Peristiwa • 6 months ago
Kapolda Sulawesi Tenagah Irjen Agus Nugroho menyebut pemerkosaan anak di Parigi Moutong (Parimo) oleh 11 tersangka, tidak termasuk tindak pidana pemerkosaan. Pernyataan ini menuai kontroversi dari banyak pihak. Pernyataan ini menuai kontroversi dari banyak pihak. Polda Sulteng kini didesak untuk menggunakan unsur pidana lain di antaranya, UU Tindak Pidana Kekerasan Seksual dalam menangani kasus ini, selain UU Perlindungan Anak.
"Dalam perkara ini tidak ada unsur kekerasan, ancaman, ataupun ancaman kekerasan termasuk juga pengancaman terhadap korban," kata Irjen Agus dalam konferensi pers Kamis, 31 Mei 2023.
Agus Nugroho memilih persetubuhan anak di bawah umur, dibanding pemerkosaan pada kasus pemerkosaan anak 15 tahun di Parigi Moutong Agus beralasan tidak ada unsur kekerasan maupun ancaman dalam kasus tersebut.
"Dalam kaitan dengan dilakukan secara bersama-sama, dari hasil pemeriksaan pun sudah jelas dan tegas, bahwa tindak pidana ini dilakukan, berdiri sendiri-sendiri, tidak dilakukan secara bersama-sama,"tambahnya.
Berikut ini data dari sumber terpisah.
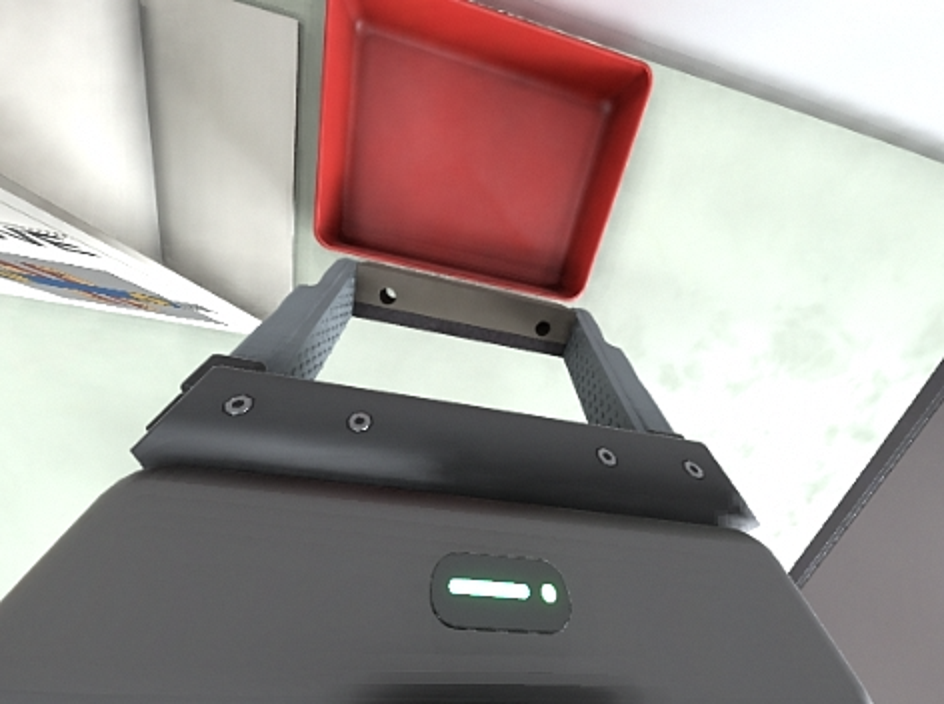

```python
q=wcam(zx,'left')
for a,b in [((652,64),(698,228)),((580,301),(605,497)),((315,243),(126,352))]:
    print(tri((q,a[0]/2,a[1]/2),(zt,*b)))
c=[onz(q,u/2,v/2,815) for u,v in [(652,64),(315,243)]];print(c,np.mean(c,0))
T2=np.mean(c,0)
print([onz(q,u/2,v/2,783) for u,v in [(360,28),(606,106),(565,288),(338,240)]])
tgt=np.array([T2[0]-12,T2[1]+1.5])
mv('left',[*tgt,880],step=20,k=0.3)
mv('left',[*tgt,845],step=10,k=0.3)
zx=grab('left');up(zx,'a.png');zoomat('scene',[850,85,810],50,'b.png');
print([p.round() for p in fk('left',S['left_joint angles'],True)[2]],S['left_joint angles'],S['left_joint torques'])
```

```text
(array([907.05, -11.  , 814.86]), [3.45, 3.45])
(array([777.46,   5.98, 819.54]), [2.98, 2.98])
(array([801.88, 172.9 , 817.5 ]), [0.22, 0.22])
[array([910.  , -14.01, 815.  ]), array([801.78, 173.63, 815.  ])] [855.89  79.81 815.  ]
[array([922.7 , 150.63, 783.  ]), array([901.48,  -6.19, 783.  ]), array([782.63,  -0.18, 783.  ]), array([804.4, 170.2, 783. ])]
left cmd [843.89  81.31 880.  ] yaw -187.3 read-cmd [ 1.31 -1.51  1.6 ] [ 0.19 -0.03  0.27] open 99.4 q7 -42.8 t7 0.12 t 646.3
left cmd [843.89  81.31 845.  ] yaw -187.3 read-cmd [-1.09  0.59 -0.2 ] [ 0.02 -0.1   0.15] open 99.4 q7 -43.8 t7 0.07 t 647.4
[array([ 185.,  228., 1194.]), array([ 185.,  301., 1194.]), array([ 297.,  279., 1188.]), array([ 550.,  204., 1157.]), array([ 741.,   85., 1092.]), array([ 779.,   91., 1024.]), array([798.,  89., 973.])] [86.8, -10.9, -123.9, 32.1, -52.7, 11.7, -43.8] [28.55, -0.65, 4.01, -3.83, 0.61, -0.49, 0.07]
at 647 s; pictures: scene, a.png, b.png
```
Pernyataan ini disorot berbagai pihak, salah satunya pakar hukum pidana yang sekaligus mantan hakim Asep Iriawan menyebut, pernyataan tersebut ngawur.
Asep menyebut, tindakan pidana yang dilakukan oleh 11 tersangka jelas-jelas memenuhi syarat tindakan pemerkosaan, karena dilakukan secara bersama-sama dan berlanjut.
"Perbuatan ini kan perbuatan bersama-sama, malah berlanjut. Perkosaan itu karena ancaman kekerasan pasalnya di KUHP 285. Tidak ada persetubuhan, kalau persetubuhan beda. Masa anak bersetubuh dengan orang dewasa, ngaco itu ngawur," jelas Asep.
Selain itu, tercatat adanya penggunaan narkoba jenis sabu yang diduga menjadi komoditas barter antara pelaku dengan korban, diduga digunakan untuk mencekoki korban. Hal ini diperkuat dengan kondisi korban yang mengalami infeksi di organ rahim, yang membuat rahimnya terancam diangkat.
Di sisi lain, psikologi ahli forensik Reza Indragiri menyayangkan definisi perkosaan terhadap anak tidak tercantum dalam UU Perlindungan Anak yang kini digunakan kepolisian untuk menangani kasus ini.
"Perkosaan tidak tercantum dalam Undang-Undang Perlindungan Anak. Padahal, ketika kita menangani kasus anak, maka sudah tentu kita harus menggunakan hukum yang khusus untuk itu, yaitu Undang-Undang Perlindungan Anak," kata Reza.
"Definisi perkosaan malah tersedia di KUHP. Bahwa persebutuhan yang diserta dengan kekerasan mau pun ancaman kekerasan,"tambahnya.
Dalam UU Perlindungan Anak Pasal 76D tertulis, "Setiap orang dilarang melakukan, kekerasan atau ancaman memaksa anak melakukan persetubuhan dengannya atau dengan orang lain" dengan pidana penjara maksimal 15 tahun dan denda paling banyak Rp5 miliar.
Dalam KUHP Pasal 285, perkosaan harus memenuhi unsur kekerasan atau ancaman kekerasan dengan pidana penjara hanya 12 tahun.
Sementara, dalam UU Tindak Pidana Kekerasan Seksual, persetubuhan dengan anak termasuk dalam kekerasan seksual yang bila dilakukan dengan tipu muslihat diancam pidana penjara paling lama 15 tahun dan denda Rp1 milyar.